I’m proud the fact that Captain McCulley, who wore silver dolphins before the career as a naval aviator began, was your first submariner-astronaut. I’m even more proud that one day soon, a gold-dolphin wearing representative, Kayla Barron, may set foot within the moon. I’d like to think that in some small way I established your precedent how the Navy and NASA might be willing to consider that months spent submerged on a submarine was a much more relevant analog for room travel as compared to hours spent in a cockpit.

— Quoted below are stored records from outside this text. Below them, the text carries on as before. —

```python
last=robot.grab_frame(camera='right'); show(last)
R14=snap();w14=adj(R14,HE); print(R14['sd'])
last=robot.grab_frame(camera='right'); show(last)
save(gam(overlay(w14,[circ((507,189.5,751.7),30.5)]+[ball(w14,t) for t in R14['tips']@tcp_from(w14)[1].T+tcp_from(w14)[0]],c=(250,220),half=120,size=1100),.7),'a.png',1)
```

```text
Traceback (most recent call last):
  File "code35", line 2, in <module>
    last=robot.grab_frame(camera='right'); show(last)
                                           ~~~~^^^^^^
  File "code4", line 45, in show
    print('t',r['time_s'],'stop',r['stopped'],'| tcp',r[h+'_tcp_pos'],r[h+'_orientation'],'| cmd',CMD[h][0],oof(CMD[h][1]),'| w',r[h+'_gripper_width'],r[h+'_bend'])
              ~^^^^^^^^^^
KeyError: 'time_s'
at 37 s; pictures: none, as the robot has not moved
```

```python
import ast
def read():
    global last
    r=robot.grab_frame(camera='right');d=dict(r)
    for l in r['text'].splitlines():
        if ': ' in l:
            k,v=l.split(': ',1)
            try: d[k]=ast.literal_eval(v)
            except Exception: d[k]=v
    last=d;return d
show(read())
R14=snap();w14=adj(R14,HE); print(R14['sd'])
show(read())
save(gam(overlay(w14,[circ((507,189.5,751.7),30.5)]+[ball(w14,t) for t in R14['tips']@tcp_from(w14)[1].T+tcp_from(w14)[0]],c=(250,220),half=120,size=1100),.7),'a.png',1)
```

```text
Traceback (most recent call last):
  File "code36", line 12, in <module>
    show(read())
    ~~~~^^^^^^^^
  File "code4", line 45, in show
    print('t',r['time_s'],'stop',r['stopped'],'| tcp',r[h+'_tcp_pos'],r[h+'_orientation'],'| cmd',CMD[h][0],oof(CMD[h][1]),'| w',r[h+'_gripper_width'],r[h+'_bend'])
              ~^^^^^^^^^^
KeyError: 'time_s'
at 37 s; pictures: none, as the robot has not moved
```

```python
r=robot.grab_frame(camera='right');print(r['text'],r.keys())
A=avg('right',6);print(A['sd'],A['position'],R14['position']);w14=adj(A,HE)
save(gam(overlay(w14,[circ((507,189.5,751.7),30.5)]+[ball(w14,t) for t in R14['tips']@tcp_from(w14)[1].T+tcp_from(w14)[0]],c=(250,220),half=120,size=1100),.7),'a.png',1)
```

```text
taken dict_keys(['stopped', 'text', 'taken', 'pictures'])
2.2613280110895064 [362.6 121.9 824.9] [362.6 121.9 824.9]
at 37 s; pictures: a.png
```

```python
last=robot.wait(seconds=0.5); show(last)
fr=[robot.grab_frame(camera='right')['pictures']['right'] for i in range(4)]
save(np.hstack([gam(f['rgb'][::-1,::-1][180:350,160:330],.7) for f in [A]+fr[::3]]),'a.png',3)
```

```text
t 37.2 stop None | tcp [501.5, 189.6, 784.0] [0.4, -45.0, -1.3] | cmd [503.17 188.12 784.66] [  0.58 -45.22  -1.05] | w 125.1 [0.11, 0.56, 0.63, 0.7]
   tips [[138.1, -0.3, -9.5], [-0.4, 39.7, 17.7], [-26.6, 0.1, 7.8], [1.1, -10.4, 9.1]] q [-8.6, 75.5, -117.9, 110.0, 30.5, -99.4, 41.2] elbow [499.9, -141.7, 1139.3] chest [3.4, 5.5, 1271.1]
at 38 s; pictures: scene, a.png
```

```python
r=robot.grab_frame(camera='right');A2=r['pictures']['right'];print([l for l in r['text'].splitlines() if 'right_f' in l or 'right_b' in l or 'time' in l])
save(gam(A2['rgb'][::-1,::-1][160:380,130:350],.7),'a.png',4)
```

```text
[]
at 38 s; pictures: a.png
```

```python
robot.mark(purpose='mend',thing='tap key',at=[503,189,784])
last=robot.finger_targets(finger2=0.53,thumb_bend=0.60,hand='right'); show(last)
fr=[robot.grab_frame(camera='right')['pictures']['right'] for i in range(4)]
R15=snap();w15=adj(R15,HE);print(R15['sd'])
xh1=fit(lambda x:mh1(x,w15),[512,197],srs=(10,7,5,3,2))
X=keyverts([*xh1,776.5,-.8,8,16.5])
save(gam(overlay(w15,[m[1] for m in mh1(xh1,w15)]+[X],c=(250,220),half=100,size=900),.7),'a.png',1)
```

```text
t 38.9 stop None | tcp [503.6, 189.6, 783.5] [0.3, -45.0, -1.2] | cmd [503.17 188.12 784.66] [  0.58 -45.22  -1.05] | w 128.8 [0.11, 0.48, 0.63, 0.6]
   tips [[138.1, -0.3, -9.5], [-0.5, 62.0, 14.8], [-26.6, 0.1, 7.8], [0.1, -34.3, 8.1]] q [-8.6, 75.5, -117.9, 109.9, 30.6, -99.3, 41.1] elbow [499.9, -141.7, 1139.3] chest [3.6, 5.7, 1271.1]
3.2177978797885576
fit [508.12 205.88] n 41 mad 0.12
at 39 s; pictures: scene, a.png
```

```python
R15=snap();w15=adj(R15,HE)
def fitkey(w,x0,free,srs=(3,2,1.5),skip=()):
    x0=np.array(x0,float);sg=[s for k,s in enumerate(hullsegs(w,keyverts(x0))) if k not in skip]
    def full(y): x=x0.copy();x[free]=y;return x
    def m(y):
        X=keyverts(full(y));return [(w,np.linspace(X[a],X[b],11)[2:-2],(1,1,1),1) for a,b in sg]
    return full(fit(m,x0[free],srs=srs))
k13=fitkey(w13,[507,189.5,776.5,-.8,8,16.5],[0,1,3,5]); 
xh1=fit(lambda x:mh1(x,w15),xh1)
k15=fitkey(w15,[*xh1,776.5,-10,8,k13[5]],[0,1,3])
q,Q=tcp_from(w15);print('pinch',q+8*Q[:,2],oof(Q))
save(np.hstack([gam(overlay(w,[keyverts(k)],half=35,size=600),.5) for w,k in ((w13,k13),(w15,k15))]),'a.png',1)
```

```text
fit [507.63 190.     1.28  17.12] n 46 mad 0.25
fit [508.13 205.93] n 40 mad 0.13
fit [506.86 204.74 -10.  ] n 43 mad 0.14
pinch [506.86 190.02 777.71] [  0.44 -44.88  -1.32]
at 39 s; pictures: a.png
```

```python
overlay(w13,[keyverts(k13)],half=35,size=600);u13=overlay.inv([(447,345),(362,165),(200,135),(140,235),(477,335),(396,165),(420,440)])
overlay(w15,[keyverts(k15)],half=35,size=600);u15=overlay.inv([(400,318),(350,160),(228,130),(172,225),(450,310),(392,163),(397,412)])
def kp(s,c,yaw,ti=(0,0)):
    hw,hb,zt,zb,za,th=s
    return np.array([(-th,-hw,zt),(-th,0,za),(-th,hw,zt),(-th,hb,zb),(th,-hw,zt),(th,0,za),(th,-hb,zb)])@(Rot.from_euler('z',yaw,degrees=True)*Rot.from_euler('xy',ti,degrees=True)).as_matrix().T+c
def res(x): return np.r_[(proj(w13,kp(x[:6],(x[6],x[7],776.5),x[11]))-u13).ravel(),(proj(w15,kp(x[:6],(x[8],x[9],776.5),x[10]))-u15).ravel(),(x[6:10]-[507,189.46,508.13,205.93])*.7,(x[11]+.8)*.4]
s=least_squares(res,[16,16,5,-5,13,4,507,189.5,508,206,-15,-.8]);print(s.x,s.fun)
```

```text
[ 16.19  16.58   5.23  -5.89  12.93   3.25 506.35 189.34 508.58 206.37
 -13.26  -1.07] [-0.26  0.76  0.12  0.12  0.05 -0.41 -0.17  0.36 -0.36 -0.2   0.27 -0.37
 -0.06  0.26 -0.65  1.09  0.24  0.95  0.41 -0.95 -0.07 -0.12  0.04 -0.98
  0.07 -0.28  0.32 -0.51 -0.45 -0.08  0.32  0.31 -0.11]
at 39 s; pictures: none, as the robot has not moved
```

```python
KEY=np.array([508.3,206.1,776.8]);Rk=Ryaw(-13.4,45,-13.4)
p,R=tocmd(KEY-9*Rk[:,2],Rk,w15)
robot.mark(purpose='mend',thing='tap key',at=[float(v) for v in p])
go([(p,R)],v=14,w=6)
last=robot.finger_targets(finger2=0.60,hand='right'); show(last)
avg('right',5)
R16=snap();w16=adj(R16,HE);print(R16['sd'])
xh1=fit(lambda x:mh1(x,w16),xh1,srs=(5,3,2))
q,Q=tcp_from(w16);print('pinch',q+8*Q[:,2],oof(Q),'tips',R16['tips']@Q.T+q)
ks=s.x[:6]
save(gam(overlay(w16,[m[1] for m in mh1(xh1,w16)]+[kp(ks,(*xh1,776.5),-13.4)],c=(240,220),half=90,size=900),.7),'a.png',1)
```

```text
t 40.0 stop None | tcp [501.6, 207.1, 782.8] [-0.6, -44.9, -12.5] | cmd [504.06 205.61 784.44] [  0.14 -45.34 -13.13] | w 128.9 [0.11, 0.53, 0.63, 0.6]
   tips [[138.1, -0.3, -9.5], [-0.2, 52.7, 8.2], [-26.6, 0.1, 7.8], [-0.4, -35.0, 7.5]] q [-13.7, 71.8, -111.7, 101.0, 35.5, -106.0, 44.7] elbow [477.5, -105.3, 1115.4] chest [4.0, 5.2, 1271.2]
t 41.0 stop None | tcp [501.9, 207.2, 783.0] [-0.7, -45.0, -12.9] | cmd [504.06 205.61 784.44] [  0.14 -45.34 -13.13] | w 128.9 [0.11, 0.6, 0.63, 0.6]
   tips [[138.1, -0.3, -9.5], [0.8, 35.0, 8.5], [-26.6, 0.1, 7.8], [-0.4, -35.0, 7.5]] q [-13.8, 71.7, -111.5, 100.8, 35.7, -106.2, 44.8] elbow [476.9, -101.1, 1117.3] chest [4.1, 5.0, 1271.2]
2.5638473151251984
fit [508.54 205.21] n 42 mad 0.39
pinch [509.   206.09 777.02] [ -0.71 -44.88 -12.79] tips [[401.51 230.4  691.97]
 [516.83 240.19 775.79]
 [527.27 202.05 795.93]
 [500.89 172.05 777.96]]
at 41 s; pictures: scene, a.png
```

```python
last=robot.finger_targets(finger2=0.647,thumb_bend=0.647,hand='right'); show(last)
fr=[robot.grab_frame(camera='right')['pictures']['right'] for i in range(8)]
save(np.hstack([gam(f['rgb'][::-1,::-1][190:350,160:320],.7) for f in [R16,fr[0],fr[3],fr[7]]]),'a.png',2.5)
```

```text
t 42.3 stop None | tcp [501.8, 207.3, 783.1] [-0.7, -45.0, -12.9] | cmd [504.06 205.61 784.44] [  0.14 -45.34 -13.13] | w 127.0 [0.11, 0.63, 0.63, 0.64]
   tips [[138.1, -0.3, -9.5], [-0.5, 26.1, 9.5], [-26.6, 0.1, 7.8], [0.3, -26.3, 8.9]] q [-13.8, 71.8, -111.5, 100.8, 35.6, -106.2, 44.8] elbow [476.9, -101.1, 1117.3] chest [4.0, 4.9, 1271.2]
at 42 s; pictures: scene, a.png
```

—CAPT William Toti, USN (Ret. )
Has the Time Come for Midget Submarines?
The first Italian attack against some well-defended harbor was about 1 November 1918. Italian swimmers Rafaelle Paolucci plus Rafaelle Rossetti rode a fabulous modified torpedo into Pula Harbor in addition to sank the former Austro-Hungarian Vibrus Unitis using limpet mines. The primary difficulty with swimmer delivery vehicles (SDVs) was getting them close enough to their targets. In 1940, Italy lost two fleet submarines trying to deliver SDVs. Finally, in September 1941 SDVs sank three ships around Gibraltar Harbor—supposedly the safest in the world.
World War II German SDVs were hazardous to the operators but were being pressed into service against the D-Day landings. At war’s end, the best midget submarine was the German Seehund , with a crew of 2. It had a range of 300 nautical miles surfaced or even 63 nm submerged at 3 knots. It carried two torpedoes into the English Channel using limited achievement.
Midget submarines may have use in the Aegean, Bosporus Strait, Black Sea, or the coast of Vietnam in the Southerly China Ocean, but there are easier ways to lay fosse.
A closer review of midget boat history is recommended.
—LCDR Sankey Blanton, USN (Ret. )
Asked & Answered
All seven answers released in December highlighted European cemeteries. Did no one submit U. S. military cemeteries inside the Pacific?
The particular Philippines hosts two of the most beautiful and historically significant memorials. The first is the Manila American Cemetery and even Memorial, which contains the largest number of graves of our Ww ii military dead—16, 859. It recently underwent a complete renovation, with a new visitor center that depicts the particular battles fought against across the Pacific. I attended the rededication ceremony representing the U. S. -Philippine Society.
The other is the Cabanatuan American Memorial erected by the survivors on the Bataan Death March along with the World War II prisoner-of-war camp in Cabanatuan. This honors all those Americans together with Filipinos which died during their internment. Typically the ABMC took over maintenance of typically the Memorial for 1989. While serving like a political-military police in 1992 I had this privilege from attending often the 50th anniversary of the Bataan Death March at the Funeral. You could not help yet be moved by the absolute cruelty to those who died and the resilience of those who also survived.